Pre and Post Operative Information

Pain Relief

Pain is the main problems following Tonsillectomy. The wound at the Tonsillectomy site is usually left open and this wound fills with bacteria and slough, which causes pain and inflammation. It takes several days for the bacteria to multiply and the inflammation to occur hence the pain following Tonsillectomy is usually the worse on the 4th and 5th day following the surgery. It is important to have good pain relief prior to this peak and this is achieved with a combination of Paracetamol or Codeine/Oxycodone or the two drugs in combination. These medications should be prescribed on discharge and usually required every four hours except when sleeping. Children can use Painstop, available over the counter at your chemist, but this drug should not be used with Paracetamol or Codeine/Oxycodone as it contains both of these medications and there is a risk of over dosage. I avoid Aspirin and anti-inflammatory medicines during the post-operative period, as this can be the cause of nuisance, anxiety-provoking bleeding.

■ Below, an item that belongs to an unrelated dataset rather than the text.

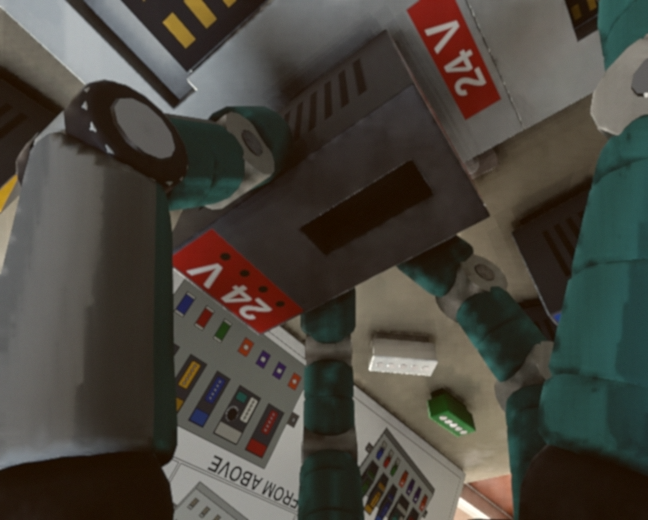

Severe pain not controlled with Paracetamol and Codeine/Oxycodone may require further measures. Your general practitioner or myself should be contacted in this case for a combination of Penicillin, oral steroid, hydrogen peroxide gargles or a local anaesthetic gel (Xylocaine viscus). These measures should improve tolerance of normal diet.


Although the operative site is small, Tonsillectomy can make you feel lethargic and generally unwell. Any significant physical activity is usually poorly tolerated. I usually recommend ten days off work or school to allow enough time to recover. Excessive physical activity with an increase in blood pressure and pulse rate may lead to bleeding from the tonsillar fossae.


The open wound at the site of Tonsillectomy fills with bacteria and slough leading to pain and inflammation. It is important to eat a normal diet with rough type foods to debride or remove the slough from the healing wound site. Although it is more painful to eat bread, toast and cereal consistency foods, this results in fewer bacteria in the wound and less pain between meals. Traditional ice cream and jelly feels better to eat but results in more bacteria lining the pharynx and subsequently more pain between meals. Generally those presenting with post-operative bleeding have not been eating adequately. It is essential to have adequate fluid intake especially in younger children where dehydration can occur.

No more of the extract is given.